Energieberatung und Schadstoff Check von alten Immobilien

Alte Häuser leben von ihrer alten Geschichte und erzählen die Erlebnisse ihrer ehemaligen Bewohner. Wer den Kauf einer alten Immobilie mit Vergangenheit plant, sollte sich aber nicht nur von ihrem angehauchten Charme einfangen lassen. Denn häufig verbergen sich in der Substanz von älteren Gebäuden für den Laien unsichtbar Schadstoffe. Die Investition in eine gute Beratung und einen Schadstoff-Check vor dem Hauskauf lohnt sich und gibt mehr Sicherheit bei der eigenen Entscheidungsfindung.


Vorsicht vor gesundheitsschädlichen Baumaterialien

Leider sind ältere Immobilien häufig mit gesundheitsschädlichen Baumaterialien belastet und zu den häufigsten Achadstoffen zählt der krebserregende Asbest. Noch bis vor rund 20 Jahren war diese schädliche Mineralfaser häufiger Baustoff von Hitze- und Brandschutzeinrichtungen, Dachbedeckungen, notwendige Fassadenverkleidungen und auch Fußbodenbelägen. Werden die Asbestfasern in die Luft freigesetzt, zum Beispiel durch Renovierungsarbeiten, können diese Fasern Krebs auslösen. Gelegentlich gilt dies auch für ältere Glas- und ältere Steinwollen, die vor dem Jahr 2000 zur Wärmedämmung und Schalldämmung in die Gebäude eingebaut wurden. Als weitere Schadstoffe kamen Pentachrorphenol (PCP), Lindan, schädliche Kohlenwasserstoffe und weitere giftige Chemikalien zum Einsatz. Viele dieser giftigen Stoffe sind heute verboten und es gibt gute neue Holzschutzmitteln gegen Schädlinge, Fäulnis und Schimmel, die auch sehr wirksam sind. Das Problem mit den älteren Stoffen, die im alten Dachstuhl oder gar Fachwerk, an den Holzbauteilen, oder als Kleber im Parket und in anderen Bauwerken verarbeitet wurden, gasen auch noch nach Jahrzehnten aus dem Material.

Auch ungesunde natürliche Schadstoffe, zum Beispiel durch Schimmelbefall sind nicht immer vom Laien mit dem bloßem Auge zu erkennen, da sie sich auch etwas versteckt beispielsweise hinter Wandverkleidungen verstecken können. Es ist verständlich, dass Laien die vielzahl an verschiedenen Baustoffen nicht selber bewerten kann und deshalb haben sich Netzwerke, wie der BaugutachterScout, gebildet, die dem Bauherren bei der Bewertung seiner neuen Investition behilflich sein können.

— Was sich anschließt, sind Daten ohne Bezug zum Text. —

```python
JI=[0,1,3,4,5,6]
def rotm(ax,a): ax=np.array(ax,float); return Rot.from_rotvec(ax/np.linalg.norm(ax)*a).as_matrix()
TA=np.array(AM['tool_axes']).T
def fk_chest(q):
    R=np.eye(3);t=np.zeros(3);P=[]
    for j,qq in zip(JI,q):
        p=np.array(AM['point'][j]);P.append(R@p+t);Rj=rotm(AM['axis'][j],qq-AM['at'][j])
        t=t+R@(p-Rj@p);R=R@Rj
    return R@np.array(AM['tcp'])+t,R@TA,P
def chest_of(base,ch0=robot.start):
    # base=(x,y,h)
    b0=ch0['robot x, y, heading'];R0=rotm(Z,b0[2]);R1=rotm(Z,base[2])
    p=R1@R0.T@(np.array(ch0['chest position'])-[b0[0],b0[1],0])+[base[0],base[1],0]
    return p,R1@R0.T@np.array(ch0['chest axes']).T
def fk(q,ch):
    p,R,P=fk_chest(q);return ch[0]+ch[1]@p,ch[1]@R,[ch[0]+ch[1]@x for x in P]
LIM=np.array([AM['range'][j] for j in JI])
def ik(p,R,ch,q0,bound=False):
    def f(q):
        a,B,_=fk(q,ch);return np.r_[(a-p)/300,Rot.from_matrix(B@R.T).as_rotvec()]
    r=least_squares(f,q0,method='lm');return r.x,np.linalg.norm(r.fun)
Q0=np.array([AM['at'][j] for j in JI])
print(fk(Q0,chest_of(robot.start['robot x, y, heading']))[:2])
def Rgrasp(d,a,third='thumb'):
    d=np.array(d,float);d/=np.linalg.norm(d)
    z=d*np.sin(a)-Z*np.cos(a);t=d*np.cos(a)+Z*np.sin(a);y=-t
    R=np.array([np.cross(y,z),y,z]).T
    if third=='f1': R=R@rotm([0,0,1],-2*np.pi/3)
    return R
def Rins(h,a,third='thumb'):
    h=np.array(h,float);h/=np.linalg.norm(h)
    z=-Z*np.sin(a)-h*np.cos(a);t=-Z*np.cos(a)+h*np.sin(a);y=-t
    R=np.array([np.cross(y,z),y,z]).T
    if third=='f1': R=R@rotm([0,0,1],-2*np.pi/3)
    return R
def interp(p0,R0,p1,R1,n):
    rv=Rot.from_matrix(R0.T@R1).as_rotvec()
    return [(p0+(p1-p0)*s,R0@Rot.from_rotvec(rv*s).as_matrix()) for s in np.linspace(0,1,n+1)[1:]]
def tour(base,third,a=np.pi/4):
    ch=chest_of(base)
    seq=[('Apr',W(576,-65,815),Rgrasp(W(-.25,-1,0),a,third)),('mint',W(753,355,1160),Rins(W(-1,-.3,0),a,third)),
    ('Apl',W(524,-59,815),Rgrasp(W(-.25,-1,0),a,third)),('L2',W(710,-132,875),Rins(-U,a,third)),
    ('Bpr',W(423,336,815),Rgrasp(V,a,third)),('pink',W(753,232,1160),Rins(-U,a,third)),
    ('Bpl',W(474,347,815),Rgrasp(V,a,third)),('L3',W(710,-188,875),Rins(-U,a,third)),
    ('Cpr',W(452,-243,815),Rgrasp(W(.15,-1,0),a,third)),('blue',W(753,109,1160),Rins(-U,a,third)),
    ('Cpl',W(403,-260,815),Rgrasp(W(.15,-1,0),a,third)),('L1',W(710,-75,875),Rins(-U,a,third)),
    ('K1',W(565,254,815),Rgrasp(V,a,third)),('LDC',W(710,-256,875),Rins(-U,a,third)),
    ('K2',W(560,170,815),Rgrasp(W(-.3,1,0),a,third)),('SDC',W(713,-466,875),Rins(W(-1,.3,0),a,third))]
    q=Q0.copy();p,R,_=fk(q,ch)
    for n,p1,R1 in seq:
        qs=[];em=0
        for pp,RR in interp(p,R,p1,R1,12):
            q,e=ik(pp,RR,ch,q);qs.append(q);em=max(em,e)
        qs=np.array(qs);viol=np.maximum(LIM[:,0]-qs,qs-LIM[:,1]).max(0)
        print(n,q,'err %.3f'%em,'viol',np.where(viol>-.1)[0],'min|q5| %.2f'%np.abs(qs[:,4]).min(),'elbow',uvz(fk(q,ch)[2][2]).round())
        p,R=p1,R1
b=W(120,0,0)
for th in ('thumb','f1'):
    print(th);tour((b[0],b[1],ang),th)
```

Experten untersuchen die Gefahrenquellen und ermitteln den Sanierungsbedarf

Mit einem Gutachten können die wichtigsten Schadstoffe im Altbau untersucht und mögliche Belastungen ermittelt werden. Die ermittelten Ergebnisse geben dem Käufer mehr Sicherheit, in ein möglichst schadstoffarmes Wohngebäude zu ziehen. Bei gefundener Schadstoffbelastungen weiß der neue Hausbesitzer, ob eine Sanierung möglich ist und mit welchen finanziellen Belastungen er dafür rechnen muss. Nebenbei kann er auch noch die energetische Sanierung seiner neuen – alten Immobilie überprüfen lassen und so einen Ansatz finden, wie er sein Gebäude sinnvoll saniert.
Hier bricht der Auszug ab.